A strong case exists for treating Central Asia’s transnational actors as “everyday diplomats” — a term that emphasises the capacities that particular groups and networks of persons have in the skills of diplomacy, especially those of negotiation and cultural/linguistic versatility. Nation-states beyond Central Asia have increasingly recognised how the diplomatic skills of sections of their populations can add another dimension to their foreign policy agendas and another layer through which interstate relations are formed.[1] The Central Asian states could similarly capitalise on the pursuit of informal diplomacy along human-commercial routes. Yet, in order to do so, one-sided stereotypes that circulate about traders from the region need rigorous contesting. These states also need to develop a vision of West Asian transregional connectivity that embraces the region’s Northern and Southern Tiers.

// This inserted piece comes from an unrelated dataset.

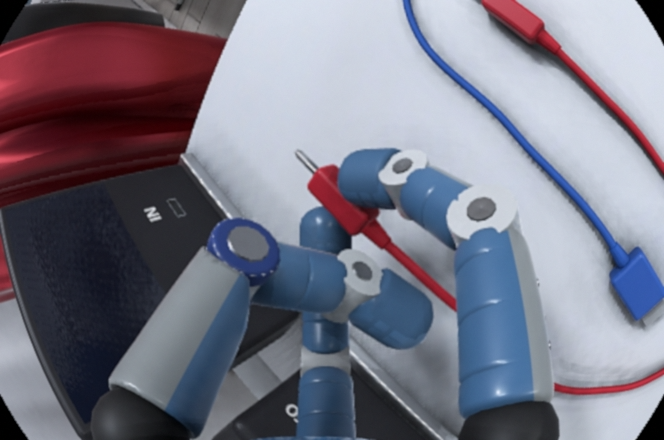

Afghans in West Asia’s Northern tier
A regional context in which Afghan traders have demonstrated themselves as being especially adept operators is the former Soviet Union — West Asia’s Northern Tier. Mobile Afghans in Central Asia are largely viewed by officials from the region and beyond either as costly refugees or terrorists/criminals. In recent years, policy relating to Afghan traders has been confused. States in the region have introduced policies specifically targeting the commercial activities of Afghan traders. Less frequently, policy makers have sought to encourage Afghan merchants to invest in the commercial and agricultural sectors of their countries, as in Uzbekistan today.

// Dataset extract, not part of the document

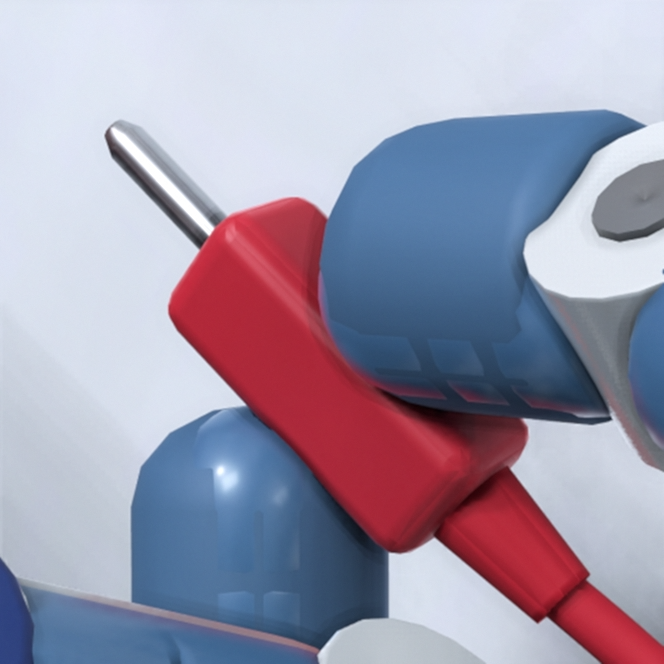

Afghan commercial networks in the post-Soviet space were established by Soviet-sympathising Afghans who studied in Soviet universities, technical institutes and party schools during the 1970s and 1980s. These students engaged in petty trade on the side. They dealt in foreign currency and clandestinely sold Indian-made cloth and jeans from Hong Kong to Soviet citizens. On home visits to Afghanistan, they transported air conditioning units made in Azerbaijan as well as Russian-made tea pots. Such goods also found their way to Pakistan along established smuggling networks. The trading activities of these Afghan students built on a deep knowledge of the historical trade in Muslim Central Asia and Eurasia. Various Afghan networks — including those made up of Sikhs and Hindus — had been active in the trade between British India and Central Asia/the Russian Empire, stretching as far as the city of Murmansk, close to the Arctic Circle.[2]
After the collapse of the Soviet Union in 1991, Afghan traders helped to ensure that the populations of the Soviet Union’s successor states received basic foodstuffs. They re-exported to Central Asia foodstuffs imported from Iran and Pakistan. In the same years, they also cornered the wholesale market in Chinese commodities in Russia, Ukraine and Belarus. Doing so involved establishing trade routes between China and the post-Soviet states, interacting with officials and negotiating market access with other influential trading communities.
Many of the Afghans who moved to the former Soviet space after the 2001 US-led invasion of the country and officially registered themselves as refugees found informal employment in the region’s “container markets” as “sellers” for the established Afghan merchants. Such activities continue to be important for the region’s economies today, although in some settings new legislation has curtailed the scope of Afghan businesses.
After the Eurasian Customs Union was launched in 2015, Afghans began shipping goods to Russia and Belarus using Kazakhstan’s port and rail network. They are now diversifying their range of activities: supplying raw material (such as Russian wood) to Afghanistan and investing in China’s café culture in the city of Yiwu.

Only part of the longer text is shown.